Halt auf Verlangen. Ein Fahrtenbuch.

«Siebzehn Stationen von Kronenstrasse bis Balgrist, laut Fahrplan siebenundzwanzig Minuten Fahrt» – auf dem täglichen Weg in die Klinik versucht Urs Faes aufzuschreiben, was ihm geschieht: die Müdigkeit nach der Bestrahlung, die Erinnerung an seine Kindheit, die Angst. «Halt auf Verlangen» ist das bisher wohl intimste Buch von Urs Faes, eine fragmentarische Autobiografie in der gewohnt dichten, poetischen Sprache, ein eindringlicher Krankheitsbericht und eine Hommage an das Schreiben.

 

Knochenlieder

«Knochenlieder» erzählt die Geschichte von vier Aussteigerfamilien: zunächst von deren Leben in einer kommunenartigen, abgeschotteten Siedlung mit eigenen Regeln und vielen Geheimnissen, danach – rund 20 Jahre später – in einer Stadt mit totaler Überwachung und Stacheldraht-Zäunen. Martina Clavadetscher beschreibt mal mit Märchenmotiven, mal mit Hacker- Vokabular eine Welt im Ausnahmezustand. In einer knappen, bildstarken Sprache skizziert sie einen beklemmenden und überraschend aktuellen Gesellschaftsentwurf.

 

Das kürzere Leben des Klaus Halm

Ein arbeitsloser Filmvorführer verlässt seine Wohnung in Basel nur noch selten. Eines Tages fällt ihm im Tram ein Mann ins Auge, den er verfolgt und minutiös beobachtet: Klaus Halm.

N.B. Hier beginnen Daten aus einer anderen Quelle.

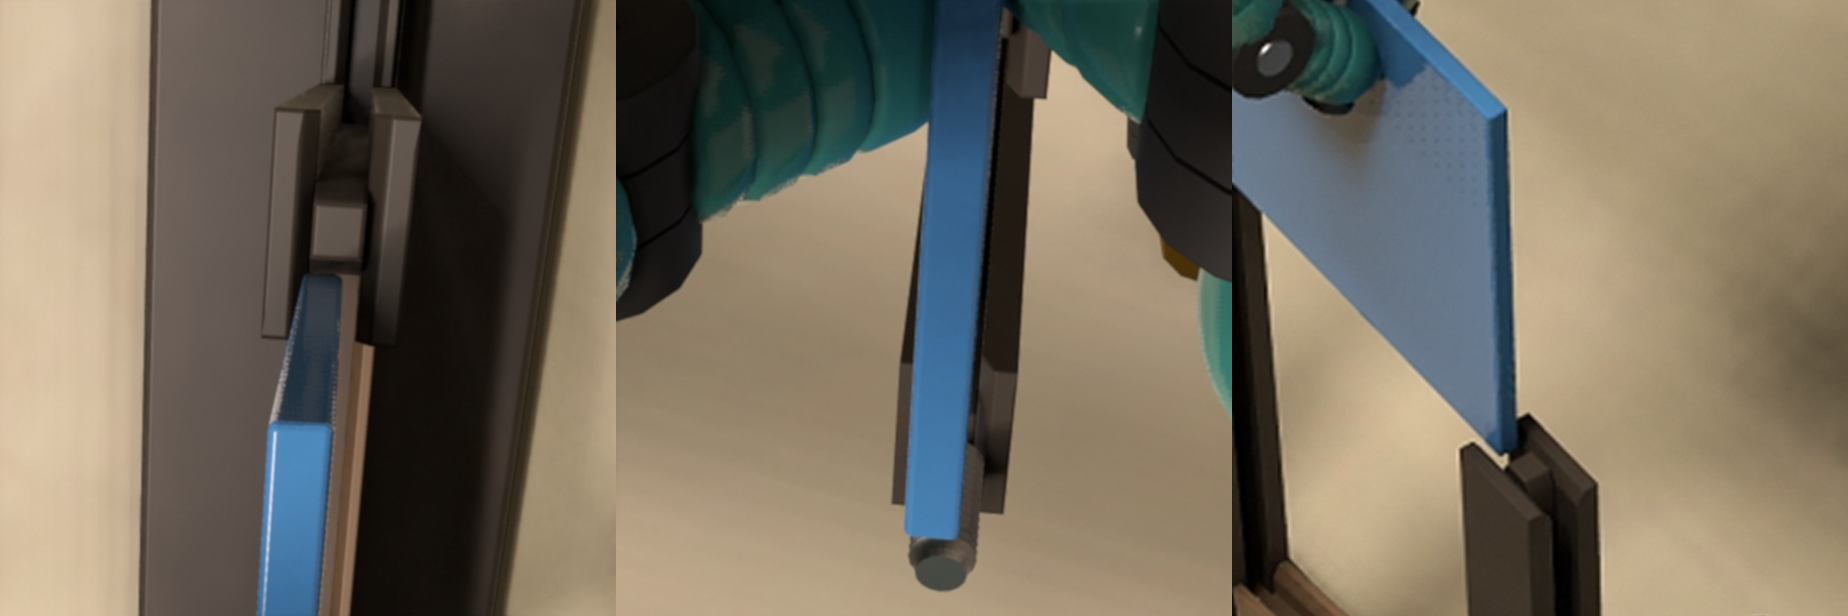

Dieser wirkt wie sein exaktes Gegenbild und hat scheinbar alles, was dem Erzähler fehlt: Frau und Kind, Erfolg und Anerkennung. Überraschend und gekonnt verschränkt Lukas Holliger die beiden Leben miteinander. Und am Ende ist sich nicht nur der grenzenlos zynische Ich-Erzähler unsicher, wer hier eigentlich wessen Leben lebt.

 

Immer ist alles schön

Die Mutter sagt, das Leben sei eine Wucht, und dass sie gerne noch ein Glas Wein hätte, denn es sei nicht einfach, so ein Leben zu leben. Sie braucht den Alkohol, um ihre Traurigkeit zu betäuben. Ihre Kinder Anais und Bruno versuchen, sich und die Mutter vor der Aussenwelt zu schützen. Einmal gesteht die Mutter: «Ich kann nicht mehr.» Und Anais erwidert: «Ich kann noch viel mehr nicht mehr.» Mit grosser Sogkraft lässt Julia Weber die 14-Jährige in einer unverstellten Sprache fröhlich-traurig aus dem Alltag zweier vernachlässigter Kinder erzählen, die sich gegen ihr Unglück auflehnen

 

Kraft

Richard Kraft, ein neoliberaler Rhetorikprofessor in Tübingen, ist unglücklich verheiratet und finanziell gebeutelt. Die wissenschaftliche Preisfrage eines Silicon Valley-Milliardärs, weshalb alles, was ist, gut ist und wir es dennoch verbessern können, scheint der Ausweg aus seiner Misere zu sein. Jonas Lüscher erzählt klug, komisch und mit einer erfrischenden Bösartigkeit nicht nur von einem Mann, der vor den Trümmern seines Lebens steht und versucht, sich mit dem Preisgeld von einer Million Dollar freizukaufen, sondern auch von den grossen ideologischen Auseinandersetzungen unserer Zeit.

 

Und was hat das mit mir zu tun

Seine Grosstante gab wenige Wochen vor dem Ende des Zweiten Weltkrieges ein rauschendes Fest, in dessen Verlauf 180 Juden erschossen wurden. Batthyany fängt an zu fragen, wie die Geschichte seiner Familie sein scheinbar so selbstbestimmtes Leben beeinflusst, auch über Generationen hinweg. Seine Suche nach Antworten führt ihn nach Ungarn, Österreich, Deutschland, Argentinien und Sibirien sowie auf die Couch eines Psychoanalytikers. Eine ungewöhnliche Familiengeschichte und ein Panorama Mitteleuropas, das nur vermeintlich verschwunden ist.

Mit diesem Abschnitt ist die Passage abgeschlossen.